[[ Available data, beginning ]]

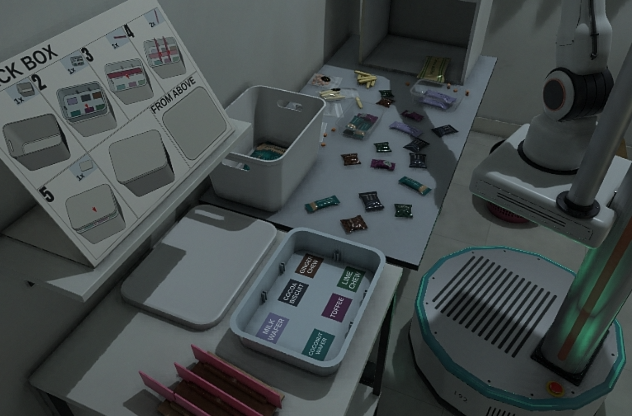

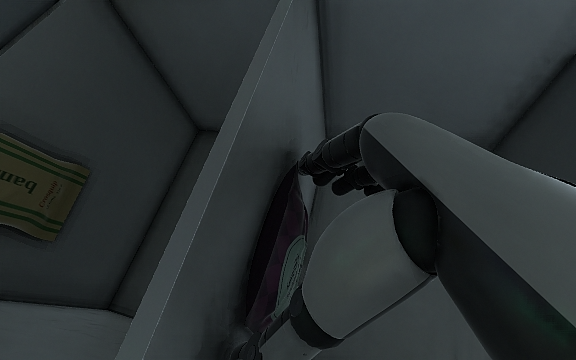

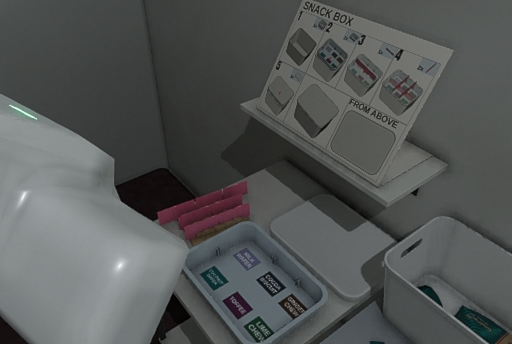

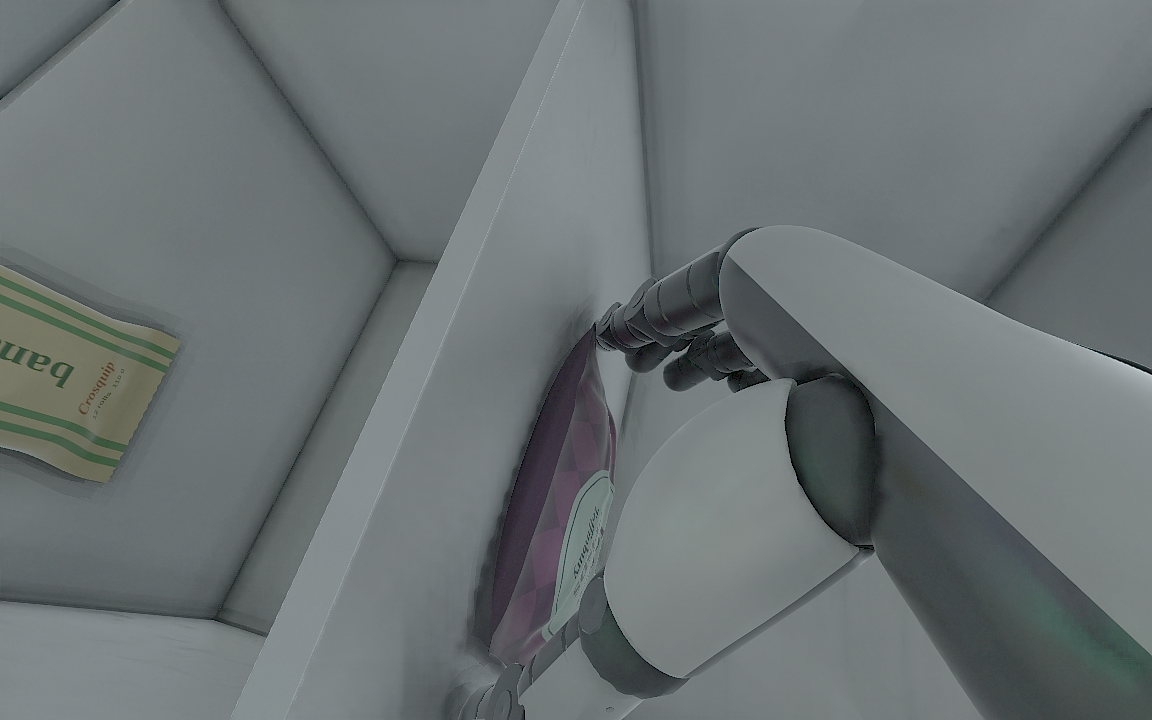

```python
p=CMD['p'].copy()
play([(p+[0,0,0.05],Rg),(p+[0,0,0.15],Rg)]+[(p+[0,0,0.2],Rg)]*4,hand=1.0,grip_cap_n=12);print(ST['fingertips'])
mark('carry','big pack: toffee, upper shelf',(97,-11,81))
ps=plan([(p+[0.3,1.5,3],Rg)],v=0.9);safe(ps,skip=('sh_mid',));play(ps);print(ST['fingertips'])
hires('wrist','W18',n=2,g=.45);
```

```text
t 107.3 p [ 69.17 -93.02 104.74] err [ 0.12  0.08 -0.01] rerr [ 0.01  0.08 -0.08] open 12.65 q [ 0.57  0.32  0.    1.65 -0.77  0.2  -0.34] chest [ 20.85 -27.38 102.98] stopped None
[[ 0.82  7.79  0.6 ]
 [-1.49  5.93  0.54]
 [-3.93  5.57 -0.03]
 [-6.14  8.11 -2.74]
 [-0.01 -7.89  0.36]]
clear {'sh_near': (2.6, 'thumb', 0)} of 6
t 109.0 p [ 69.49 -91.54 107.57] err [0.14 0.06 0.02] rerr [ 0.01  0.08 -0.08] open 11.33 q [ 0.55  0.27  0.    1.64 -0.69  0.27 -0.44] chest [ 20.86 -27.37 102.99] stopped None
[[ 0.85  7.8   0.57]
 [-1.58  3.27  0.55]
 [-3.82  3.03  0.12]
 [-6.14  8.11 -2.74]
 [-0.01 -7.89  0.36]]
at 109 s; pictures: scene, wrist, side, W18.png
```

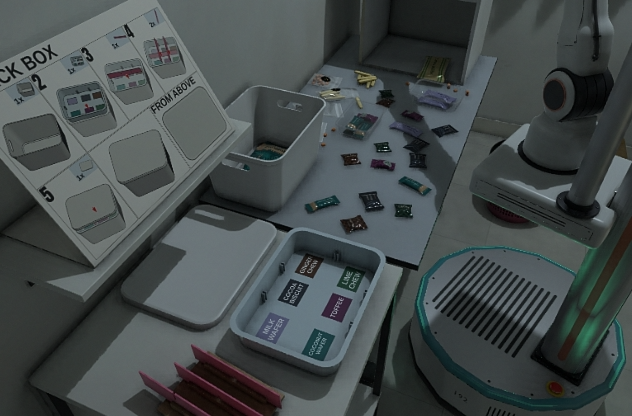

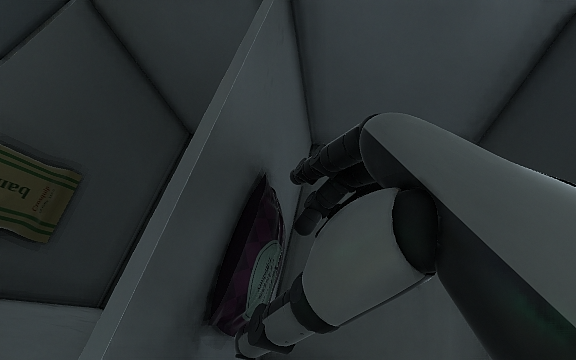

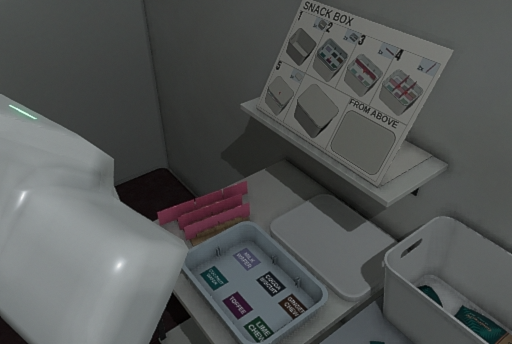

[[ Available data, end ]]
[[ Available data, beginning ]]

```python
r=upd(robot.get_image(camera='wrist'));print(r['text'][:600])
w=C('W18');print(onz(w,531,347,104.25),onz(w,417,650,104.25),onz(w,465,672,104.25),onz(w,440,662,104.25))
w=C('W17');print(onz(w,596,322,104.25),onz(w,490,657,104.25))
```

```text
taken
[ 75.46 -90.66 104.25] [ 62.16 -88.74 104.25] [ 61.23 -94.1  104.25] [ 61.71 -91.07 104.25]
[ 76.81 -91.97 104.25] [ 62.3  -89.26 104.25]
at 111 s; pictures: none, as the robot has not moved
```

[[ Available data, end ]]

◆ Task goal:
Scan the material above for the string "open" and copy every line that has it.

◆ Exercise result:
t 107.3 p [ 69.17 -93.02 104.74] err [ 0.12  0.08 -0.01] rerr [ 0.01  0.08 -0.08] open 12.65 q [ 0.57  0.32  0.    1.65 -0.77  0.2  -0.34] chest [ 20.85 -27.38 102.98] stopped None
t 109.0 p [ 69.49 -91.54 107.57] err [0.14 0.06 0.02] rerr [ 0.01  0.08 -0.08] open 11.33 q [ 0.55  0.27  0.    1.64 -0.69  0.27 -0.44] chest [ 20.86 -27.37 102.99] stopped None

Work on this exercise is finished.